Amid a startling rise in youth mental health issues, six government agencies on Wednesday called on states to better leverage federal funding so they can prioritize children’s well-being.
In a joint letter, first shared with NBC News, federal agency leaders called the problem a “national youth mental health crisis” and encouraged states to carefully plan how they use block grants, state Medicaid plans, waivers, and other resources from multiple federal agencies so they are executed without duplication.
The Department of Health and Human Services plan also offered ways for states to expand mental health services for children. It was signed by the leaders of six HHS agencies: the Health Resources and Services Administration, the Substance Abuse and Mental Health Services Administration, the Centers for Medicare and Medicaid Services, the Centers for Disease Control and Prevention, the Administration for Children and Families and the Community Life Administration.
Anxiety and depression in children were already on the rise before the pandemic, and they have been made worse by lockdowns, school closures and social isolation, among other factors, experts say.

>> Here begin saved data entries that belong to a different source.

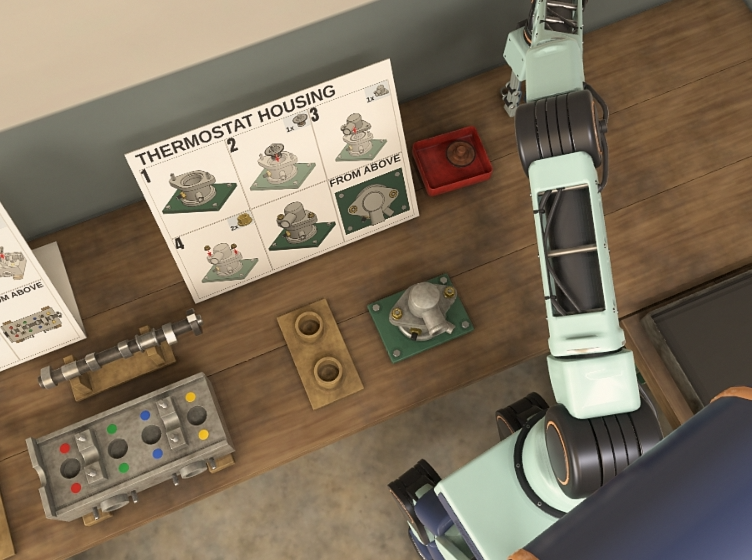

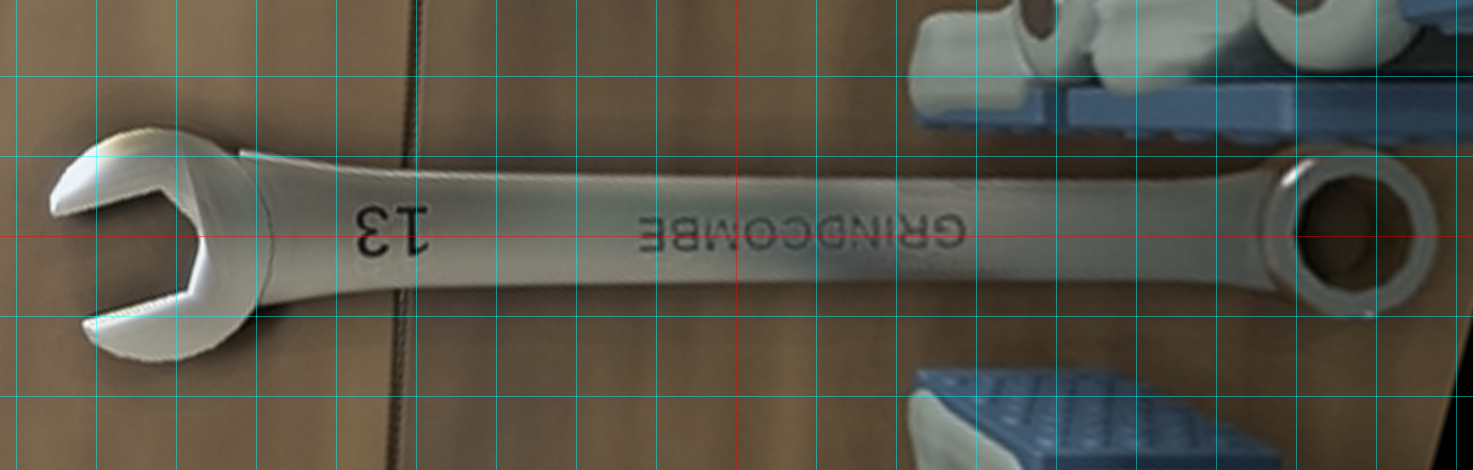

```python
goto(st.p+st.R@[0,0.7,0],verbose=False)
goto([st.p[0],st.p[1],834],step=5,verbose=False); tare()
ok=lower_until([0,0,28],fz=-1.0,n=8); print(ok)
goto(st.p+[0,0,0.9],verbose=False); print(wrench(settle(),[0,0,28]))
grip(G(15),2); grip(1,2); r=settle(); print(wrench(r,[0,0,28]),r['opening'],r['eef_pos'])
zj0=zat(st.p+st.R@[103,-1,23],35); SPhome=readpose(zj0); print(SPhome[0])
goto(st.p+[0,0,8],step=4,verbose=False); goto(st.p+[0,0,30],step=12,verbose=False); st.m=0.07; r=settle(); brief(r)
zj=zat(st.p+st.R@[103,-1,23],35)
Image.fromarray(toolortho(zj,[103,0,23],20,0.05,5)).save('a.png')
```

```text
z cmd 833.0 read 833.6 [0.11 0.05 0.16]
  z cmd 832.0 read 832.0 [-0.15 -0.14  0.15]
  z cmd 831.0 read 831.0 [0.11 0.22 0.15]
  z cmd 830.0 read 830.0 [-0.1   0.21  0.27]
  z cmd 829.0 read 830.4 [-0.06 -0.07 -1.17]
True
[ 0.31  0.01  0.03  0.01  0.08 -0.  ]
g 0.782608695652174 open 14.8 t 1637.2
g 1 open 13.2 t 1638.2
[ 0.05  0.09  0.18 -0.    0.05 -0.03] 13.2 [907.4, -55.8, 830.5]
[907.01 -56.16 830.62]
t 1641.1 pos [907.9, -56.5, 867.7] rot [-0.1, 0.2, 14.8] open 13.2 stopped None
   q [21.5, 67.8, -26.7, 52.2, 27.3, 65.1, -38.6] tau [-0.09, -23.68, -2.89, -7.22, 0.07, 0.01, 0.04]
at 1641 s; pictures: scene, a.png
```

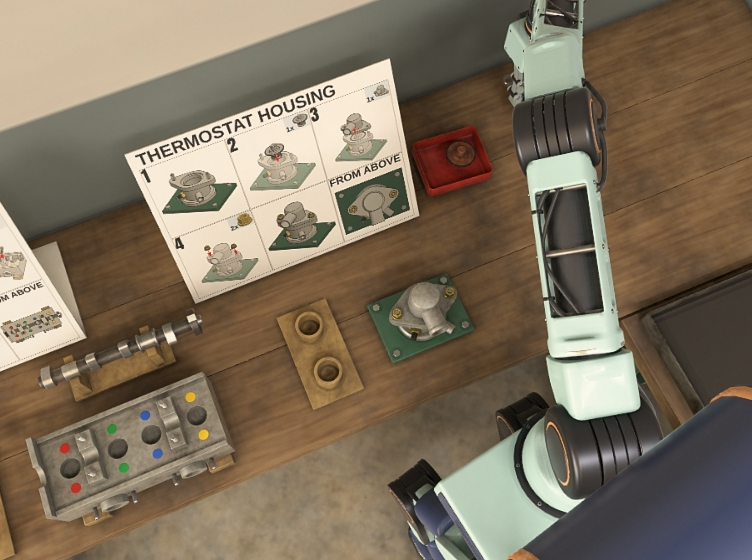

Data shows that between 2016 and 2020, the number of children aged 3 to 17 diagnosed with anxiety increased by 29%, while those diagnosed with depression increased by 27%; from 2019 to 2020, the number of children diagnosed with behavioral or conduct problems increased by 21%.
Wednesday’s letter does not imply allocating more money to address the issue on top of the funds the Biden administration has previously invested. Rather, it offers support for states, tribes and jurisdictions to maximize existing federal funding streams as part of the “whole of government” mental health strategy that President Joe Biden outlined in his state of the art address. the Union to transform mental health services.
As an example of means of coordination, he cited the development of a statewide Children’s Mental Health Task Force that incorporated data from various federally funded programs, including early childhood programs, Medicaid, the Children’s Health Insurance Program and others, to find gaps where states need to expand testing and treatment.
Addressing mental health has been a major focus of the Biden administration and HHS Secretary Xavier Becerra, who is on a national tour to hear from Americans about the challenges they face.
“At HHS, I called on our leaders across the department to work together and pull every available lever to support President Biden’s call to strengthen the mental health of Americans,” Becerra said in a press release. “Today we call on our state, tribal and community partners to do the same, especially for our little ones.”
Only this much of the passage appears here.